Anyway, the main point is that you should never just be a blind a follower of a faith or just a "cultural follower" like Dawkins believes himself to be. Read, understand and seek answers whatever religion you choose.

springydaffs · 01/03/2012 01:36

I did lose my faith at one point. Actually for a long time. I hope I'm not being tiresome by posting on your thread, because i came back, was born again again. Grin

I lost my faith because I was SO angry I could have powered my own universe. Something terrible happened to me and also, like most of us, I had been so badly damaged by people in the church. There is tremendous kindness, humility and mercy in some people who have no faith, are not believers, in a way that puts believers to shame.
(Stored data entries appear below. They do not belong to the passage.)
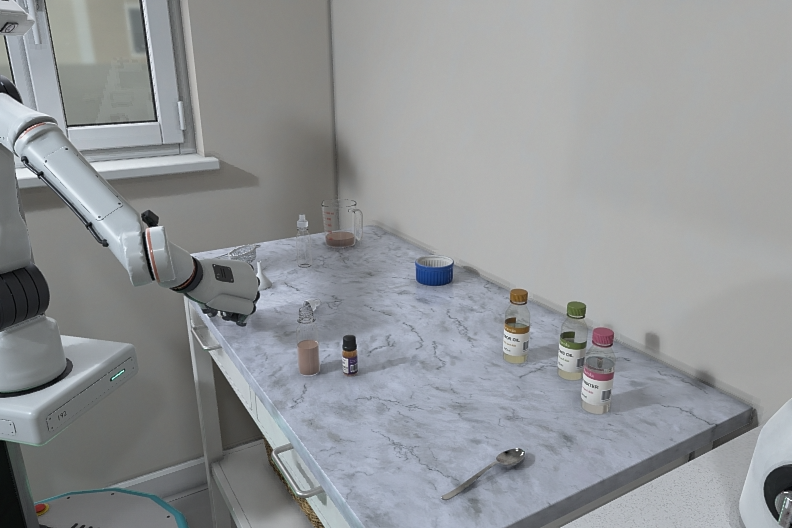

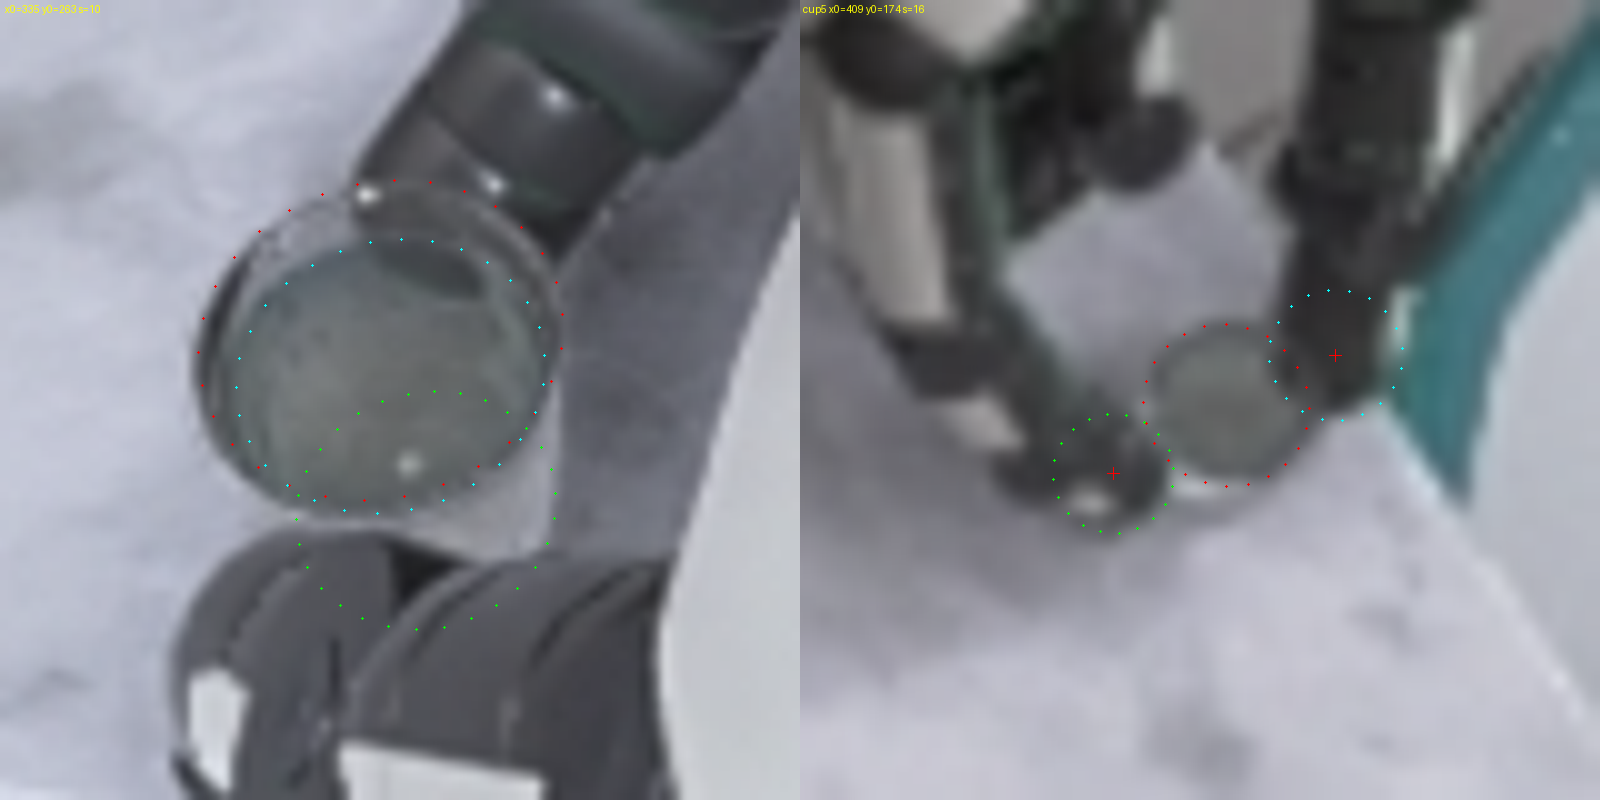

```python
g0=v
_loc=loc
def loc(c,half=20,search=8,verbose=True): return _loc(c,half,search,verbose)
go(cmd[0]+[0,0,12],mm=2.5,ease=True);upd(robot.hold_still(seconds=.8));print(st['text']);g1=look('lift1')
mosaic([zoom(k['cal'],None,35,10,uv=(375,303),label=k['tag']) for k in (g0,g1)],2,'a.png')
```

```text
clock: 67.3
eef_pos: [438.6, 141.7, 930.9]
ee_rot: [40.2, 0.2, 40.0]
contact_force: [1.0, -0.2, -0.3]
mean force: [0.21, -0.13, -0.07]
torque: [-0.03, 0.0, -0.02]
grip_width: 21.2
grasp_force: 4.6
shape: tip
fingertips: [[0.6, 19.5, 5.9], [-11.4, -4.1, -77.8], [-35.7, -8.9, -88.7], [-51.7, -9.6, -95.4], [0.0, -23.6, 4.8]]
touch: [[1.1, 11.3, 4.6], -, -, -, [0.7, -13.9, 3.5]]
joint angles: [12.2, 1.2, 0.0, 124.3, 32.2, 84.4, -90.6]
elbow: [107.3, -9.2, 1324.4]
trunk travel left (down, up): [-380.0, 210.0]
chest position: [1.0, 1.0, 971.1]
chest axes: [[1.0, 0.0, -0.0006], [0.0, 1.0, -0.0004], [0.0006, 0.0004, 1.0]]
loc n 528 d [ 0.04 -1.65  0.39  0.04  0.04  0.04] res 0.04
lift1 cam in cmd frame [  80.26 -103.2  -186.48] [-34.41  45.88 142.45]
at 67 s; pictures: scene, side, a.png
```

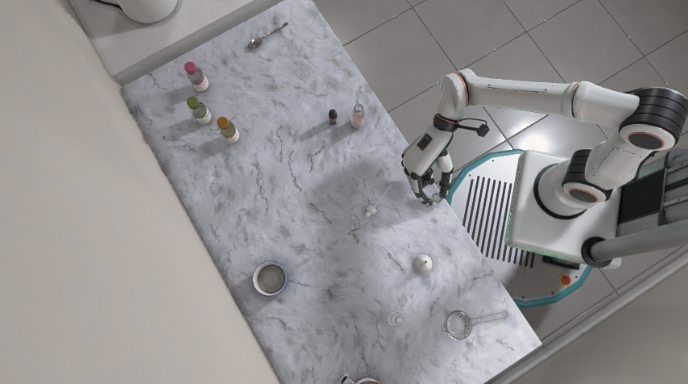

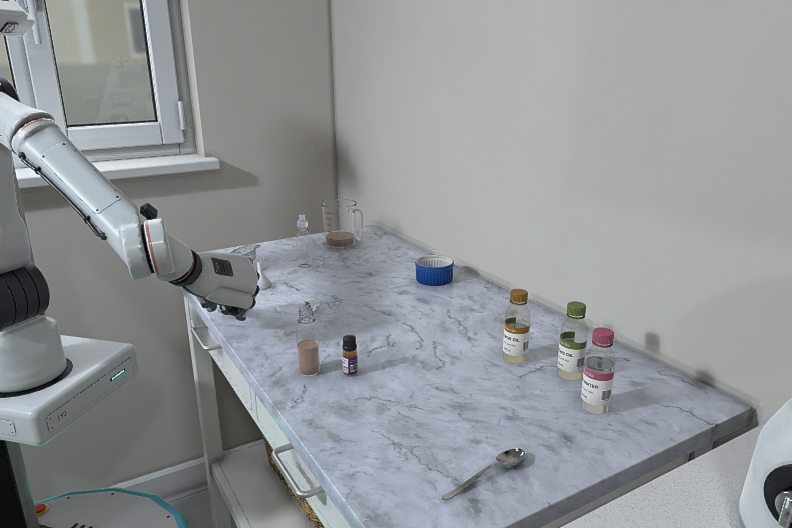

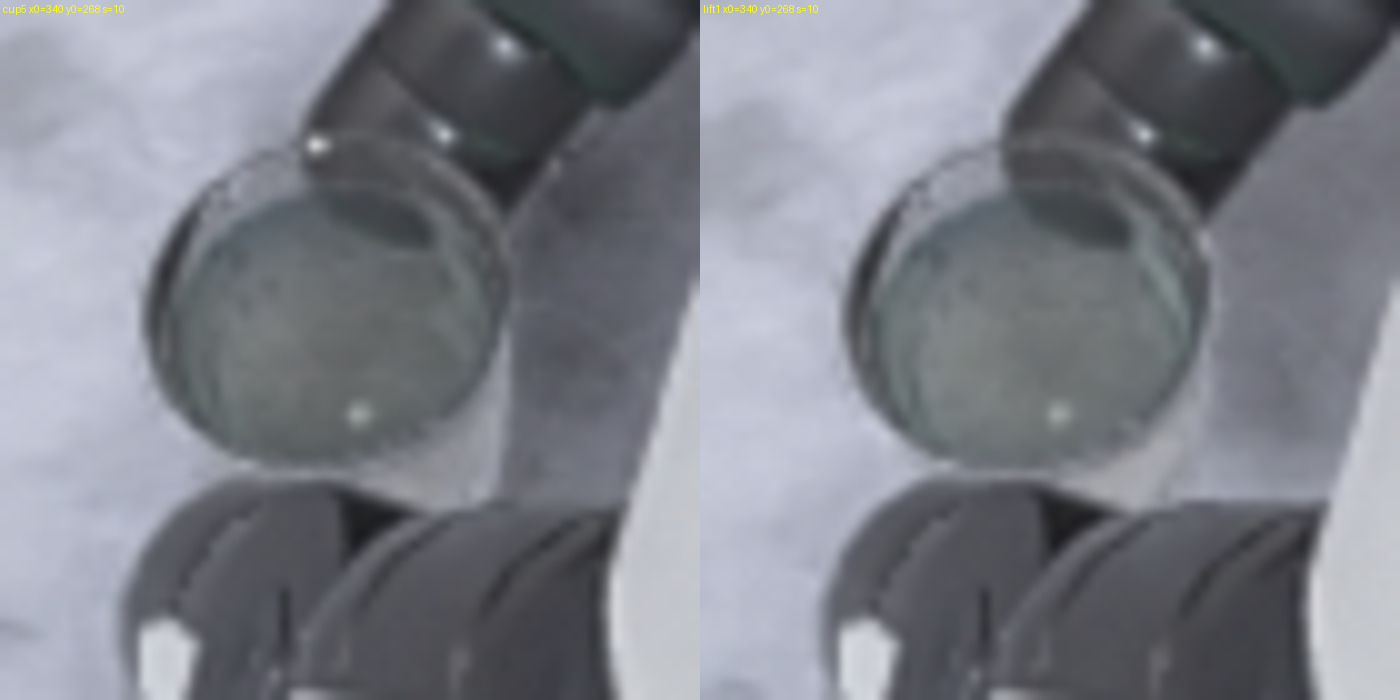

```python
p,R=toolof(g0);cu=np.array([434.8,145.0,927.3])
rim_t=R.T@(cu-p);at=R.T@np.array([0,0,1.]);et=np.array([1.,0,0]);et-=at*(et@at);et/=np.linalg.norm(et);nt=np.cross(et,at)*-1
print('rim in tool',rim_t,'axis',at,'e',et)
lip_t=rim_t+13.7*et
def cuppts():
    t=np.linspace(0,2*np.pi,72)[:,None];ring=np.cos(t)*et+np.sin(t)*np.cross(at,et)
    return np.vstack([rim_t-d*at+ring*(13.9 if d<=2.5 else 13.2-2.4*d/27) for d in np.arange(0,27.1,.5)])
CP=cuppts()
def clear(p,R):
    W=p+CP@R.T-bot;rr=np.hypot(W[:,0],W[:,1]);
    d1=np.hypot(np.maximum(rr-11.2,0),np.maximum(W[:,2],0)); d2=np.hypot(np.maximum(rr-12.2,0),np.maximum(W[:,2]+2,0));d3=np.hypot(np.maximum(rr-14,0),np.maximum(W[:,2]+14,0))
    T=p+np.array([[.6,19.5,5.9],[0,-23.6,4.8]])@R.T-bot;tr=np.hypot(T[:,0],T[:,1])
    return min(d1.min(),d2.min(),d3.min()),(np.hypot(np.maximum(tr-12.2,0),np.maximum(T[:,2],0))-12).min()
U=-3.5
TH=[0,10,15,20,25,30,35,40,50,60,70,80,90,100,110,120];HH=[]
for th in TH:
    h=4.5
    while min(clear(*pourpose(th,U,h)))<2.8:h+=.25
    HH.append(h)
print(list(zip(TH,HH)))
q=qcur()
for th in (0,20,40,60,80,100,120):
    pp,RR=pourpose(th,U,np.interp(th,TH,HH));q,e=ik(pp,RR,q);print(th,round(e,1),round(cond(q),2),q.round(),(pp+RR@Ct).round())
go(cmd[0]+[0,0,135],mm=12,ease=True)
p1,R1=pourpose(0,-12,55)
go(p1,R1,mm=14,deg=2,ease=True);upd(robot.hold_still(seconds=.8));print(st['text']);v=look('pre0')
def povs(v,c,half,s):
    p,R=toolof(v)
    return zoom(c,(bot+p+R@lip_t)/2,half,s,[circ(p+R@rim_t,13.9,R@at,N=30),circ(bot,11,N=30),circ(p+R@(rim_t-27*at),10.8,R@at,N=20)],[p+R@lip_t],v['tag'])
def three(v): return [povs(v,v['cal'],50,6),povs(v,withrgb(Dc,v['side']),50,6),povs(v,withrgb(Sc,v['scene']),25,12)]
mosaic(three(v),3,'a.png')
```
I still find christians revolting I'm afraid, but I'm working on it (or God is). I think God got his kindness to me through anyone who showed willing, and those people were exclusively not in the church.

What I would say - and what I wish someone had said to me - is keep talking to God. Set aside a time when you talk to him, even if it is a stream of expletives. On my way back to him our convos were almost exclusively me pouring venom at him - I simply couldn't do anything else and, here's the thing, it was honest. I genuinely felt like that towards him. I was intensely angry that he had not protected me and full of hate and bile towards the church. I didn't try to be 'good' and forgiving (I wouldn't have been able to even if I'd tried which, thankfully, I didn't).

Read the bible too - the psalms are good for times when you are feeling disillusioned. Whatever, have a look, even if it's a few verses, or just one. It may provoke another torrent of rage but at least it's authentic.

I have to say that my second christian tranche bears no relation, or very little, to the first: it is so different. More real tbh. He is totally stunning, very real and realistic.

Bubbaluv · 01/03/2012 01:56

I used to be Christian. My faith diminished the more I travelled. I came to the realisation that my beliefs were an accident of birth, and that if I had been born somewhere else and raised differently I would believe just as fervently in something completely different.

DrWispalove · 01/03/2012 21:34

@ spring daffs, you arent actually me are you???? I could have written that about my journey, word for word. Re-engaging again with church again now but with a guarded heart. Still occasionally expletive rants upwards but the lines are open.

OP it's not about being good enough, praying right, being right.... It's about being who you are, being real about it. For me at my lowest I thought... Do I want to go through this hard time keeping the bits I knew (I somehow knew he was real, but didn't feel, experience, or have anything back) or did I want to choose to reject it. I chose the former. The book "when bad things happen to good people" (Jewish book) helped me work that out. I am a small Christian now, but what's left is real to me.

springydaffs · 09/03/2012 18:32

I love that phrase: I'm a small christian now.

I met a christian the other day - in a counselling/prayer situation (me being prayed for). I'm facing a very shit situation at the mo and, mindful that one needs to spread the load somewhat, I do go for prayer and try to outline it as succinctly as possible (nigh impossible), whilst trying to keep myself safe..

The woman who prayed for me was a big christian sorry to judge : full of gung and ho. I wearily put up with her. At the end, she asked me how long I've been a christian. When I said 30 years, she BLUSHED. hahaha!

I did feel a bit guilty afterwards - people like to think that the longer you're in this game, the higher you get. ime it doesn't work like that. No matter, she probably thinks I haven't 'been doing it properly' whereas I think I've met myself on the way back.